La segunda parte de la jam, con sus 22 minutos, índice en el desarrollo de un sonido más oscuro e inquietante. Los tambores de Mario y un bajo hechizante van construyendo lentamente un entorno algo mas aturdidor. Allí la guitarra se muestra más tímida de lo que nos tiene acostumbrados. El resultado es un corte lúgubre y misterioso que se retroalimenta de la fuerza de sus tambores hasta su deflagración en su parte central.  Es posible que, aunque el sonido de Earthless sea nítidamente reconocible, lo cierto es que nunca han desarrollado su música en un entorno tan sombrío e inquietante. Atrás quedaron las canciones de su último álbum en el que las voces sumaban calidad a sus composiciones. Aquí, desnudos, se muestran al natural, en su estado más primitivo.

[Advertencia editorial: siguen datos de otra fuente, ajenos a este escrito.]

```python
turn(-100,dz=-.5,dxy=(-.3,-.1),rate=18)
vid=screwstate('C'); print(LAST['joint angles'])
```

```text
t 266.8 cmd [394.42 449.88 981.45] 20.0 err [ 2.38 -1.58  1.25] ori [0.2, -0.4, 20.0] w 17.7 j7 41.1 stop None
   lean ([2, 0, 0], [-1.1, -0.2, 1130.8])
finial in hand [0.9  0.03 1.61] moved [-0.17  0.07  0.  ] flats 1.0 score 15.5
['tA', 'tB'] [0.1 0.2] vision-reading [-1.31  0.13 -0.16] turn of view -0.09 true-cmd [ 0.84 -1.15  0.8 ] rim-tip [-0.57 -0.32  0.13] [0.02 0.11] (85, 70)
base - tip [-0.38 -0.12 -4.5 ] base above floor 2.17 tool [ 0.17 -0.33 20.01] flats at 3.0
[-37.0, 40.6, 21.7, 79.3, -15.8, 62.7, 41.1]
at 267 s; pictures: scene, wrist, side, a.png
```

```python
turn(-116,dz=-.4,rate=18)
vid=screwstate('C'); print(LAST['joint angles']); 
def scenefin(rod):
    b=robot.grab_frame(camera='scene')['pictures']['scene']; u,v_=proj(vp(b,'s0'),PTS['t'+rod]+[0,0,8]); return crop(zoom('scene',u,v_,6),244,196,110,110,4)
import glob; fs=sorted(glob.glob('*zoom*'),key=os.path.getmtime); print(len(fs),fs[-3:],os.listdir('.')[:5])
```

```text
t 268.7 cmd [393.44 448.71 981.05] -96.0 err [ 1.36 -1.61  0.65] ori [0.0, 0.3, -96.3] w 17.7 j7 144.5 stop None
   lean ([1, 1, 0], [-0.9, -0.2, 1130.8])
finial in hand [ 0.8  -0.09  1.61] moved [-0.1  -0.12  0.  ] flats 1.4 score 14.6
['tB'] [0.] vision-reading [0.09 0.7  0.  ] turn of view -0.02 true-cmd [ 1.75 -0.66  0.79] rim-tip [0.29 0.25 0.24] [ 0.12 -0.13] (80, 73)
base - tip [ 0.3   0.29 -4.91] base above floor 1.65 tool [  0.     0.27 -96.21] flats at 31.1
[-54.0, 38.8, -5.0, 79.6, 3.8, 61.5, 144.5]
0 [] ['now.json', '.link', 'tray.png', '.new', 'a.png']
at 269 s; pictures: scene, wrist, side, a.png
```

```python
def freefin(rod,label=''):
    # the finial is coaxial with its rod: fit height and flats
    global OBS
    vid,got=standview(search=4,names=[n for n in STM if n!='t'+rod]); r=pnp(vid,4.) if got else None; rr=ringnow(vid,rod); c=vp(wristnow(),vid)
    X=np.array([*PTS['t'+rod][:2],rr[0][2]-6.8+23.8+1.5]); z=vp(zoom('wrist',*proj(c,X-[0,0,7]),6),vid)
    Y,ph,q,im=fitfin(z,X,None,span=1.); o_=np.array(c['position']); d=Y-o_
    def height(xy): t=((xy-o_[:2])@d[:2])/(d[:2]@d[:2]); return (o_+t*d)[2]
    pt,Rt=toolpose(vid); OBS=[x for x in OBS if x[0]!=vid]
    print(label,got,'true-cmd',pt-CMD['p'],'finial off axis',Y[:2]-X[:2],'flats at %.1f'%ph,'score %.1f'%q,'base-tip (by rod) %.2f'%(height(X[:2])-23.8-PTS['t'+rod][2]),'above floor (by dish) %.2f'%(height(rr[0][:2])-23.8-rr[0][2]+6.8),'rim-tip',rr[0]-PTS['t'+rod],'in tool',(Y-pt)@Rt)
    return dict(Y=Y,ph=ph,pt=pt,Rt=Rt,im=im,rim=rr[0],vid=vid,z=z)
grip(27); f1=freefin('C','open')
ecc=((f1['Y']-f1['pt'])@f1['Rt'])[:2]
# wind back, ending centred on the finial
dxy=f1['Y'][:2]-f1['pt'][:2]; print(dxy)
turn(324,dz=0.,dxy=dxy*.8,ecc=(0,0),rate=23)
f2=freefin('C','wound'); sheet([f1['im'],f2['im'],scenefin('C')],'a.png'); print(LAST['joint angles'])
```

Tonos épicos y oscuros van construyendo un viaje inmersivo a un espeso bosque en el que las emanaciones de dietilamida nos impregnan de la esencia del trio californiano. ‘Death To The Red Sun’ se impregna de solos ácidos se contonean entre los poderosos tambores de Mario para crean un entorno hipnótico y completamente psicotrópico. Haciendo su sonido más pesado y denso, la jam toma algunos elementos de los 70’s para expandirse por un insondable espacio en el que la psicodelia pesada adquiere cotas elevadas. Un ritmo inquebrantable nos conduce con la mirada al frente a un magnético escenario en el que la banda dota de pesadez a su sonido, mientras. La guitarra de Isaiah se retuerce en sus habituales solos infinitos. Un aturdidor escenario en el que los californianos vuelan la cabeza del oyente en esta vuelta a los orígenes. Trepidante y lisérgico, el corte no baja su intensidad en ningún momento, con lo que consiguen el objetivo de sumir al oyente en una espiral heavy-psych de la que parece difícil poder escapar.